God's Meta-Story: A Sermon Series on Ephesians

Dear Emmanuel Presbyterian church family, I’ve been with you nearly three months now as your transitional pastor. It’s been a time of learning for me, learning names, for instance. I’m still working on that! More importantly, of course, has been getting to know the people attached to those names. I’ve so appreciated how warm and welcoming you have been. This has also been a time of learning about you as a congregation, about your passions, like mission, and about your customary ways of doing things. Those are a bit different in every church, and I want to thank those who’ve helped me navigate my course here.

So far, my sermons here have been shaped by time and by context; first by a focus on transition, and then largely by the liturgical calendar. In June I will begin a sermon series based on the Letter to the Ephesians. Ephesians invites us to step back from our usual ways of viewing things -- the world, the church, our own lives – and to see them all, to see everything, in light of God’s big picture, God’s cosmic plan from the beginning of time. It calls us, in other words, to see ourselves within the context of God’s huge, unfolding story.

Eugene Peterson, in the book featured by our current book group (Eat This Book), calls readers to see Scripture as a narrative. The Bible, he writes, “turns out to be a large comprehensive story, a meta-story.” And a story “invites our participation.” When we read Scripture appropriately, he argues, we allow its stories to “form” us, to shape us. “When we submit our lives to what we read in Scripture, we find that we are not being led to see God in our stories but our stories in God’s. God is the larger context and plot in which our stories find themselves.” We don’t always reflect on God’s big story, but instead tend to focus on our own much smaller ones. Ephesians is about that larger story, God’s story, in which we’re called to find ourselves.

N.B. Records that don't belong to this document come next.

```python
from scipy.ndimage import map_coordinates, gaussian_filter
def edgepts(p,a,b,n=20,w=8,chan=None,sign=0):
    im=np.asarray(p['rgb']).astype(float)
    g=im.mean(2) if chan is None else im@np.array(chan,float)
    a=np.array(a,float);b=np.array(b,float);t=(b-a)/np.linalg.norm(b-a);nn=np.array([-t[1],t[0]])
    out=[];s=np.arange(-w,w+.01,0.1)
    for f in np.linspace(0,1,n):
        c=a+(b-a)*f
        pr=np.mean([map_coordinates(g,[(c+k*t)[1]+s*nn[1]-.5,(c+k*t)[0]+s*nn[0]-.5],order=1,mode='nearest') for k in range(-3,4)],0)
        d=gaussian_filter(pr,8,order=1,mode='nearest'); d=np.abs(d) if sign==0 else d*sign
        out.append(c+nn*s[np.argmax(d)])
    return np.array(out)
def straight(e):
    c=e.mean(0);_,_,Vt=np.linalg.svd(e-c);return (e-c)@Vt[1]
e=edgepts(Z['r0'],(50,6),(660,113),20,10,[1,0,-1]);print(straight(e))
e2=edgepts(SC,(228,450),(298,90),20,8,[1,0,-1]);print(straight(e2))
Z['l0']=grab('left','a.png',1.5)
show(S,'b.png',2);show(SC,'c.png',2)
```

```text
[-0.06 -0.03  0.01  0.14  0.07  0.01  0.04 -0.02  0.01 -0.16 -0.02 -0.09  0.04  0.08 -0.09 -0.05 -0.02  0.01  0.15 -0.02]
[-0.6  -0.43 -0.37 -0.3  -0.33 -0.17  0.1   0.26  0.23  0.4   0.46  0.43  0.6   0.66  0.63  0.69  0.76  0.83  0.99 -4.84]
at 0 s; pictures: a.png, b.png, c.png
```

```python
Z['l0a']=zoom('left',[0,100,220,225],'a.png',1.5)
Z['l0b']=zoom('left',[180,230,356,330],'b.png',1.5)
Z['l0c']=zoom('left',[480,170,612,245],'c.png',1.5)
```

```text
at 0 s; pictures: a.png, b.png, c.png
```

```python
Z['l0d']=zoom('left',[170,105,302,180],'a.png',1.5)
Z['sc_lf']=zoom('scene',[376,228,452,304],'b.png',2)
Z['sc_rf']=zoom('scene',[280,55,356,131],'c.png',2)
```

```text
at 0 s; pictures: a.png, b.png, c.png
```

This epistle has traditionally been seen as addressed to the Christian community at Corinth, but that designation is missing in some important early manuscripts. It seems likely, instead, that it was intended as a circular letter, that is, one meant to be taken around to various churches. It’s suggested that the name of the addresses was left out so that it could be filled in with the name of whatever congregation it reached. And so, we may consider it addressed “to the church that is at Bothell, Washington,” that is, even to us.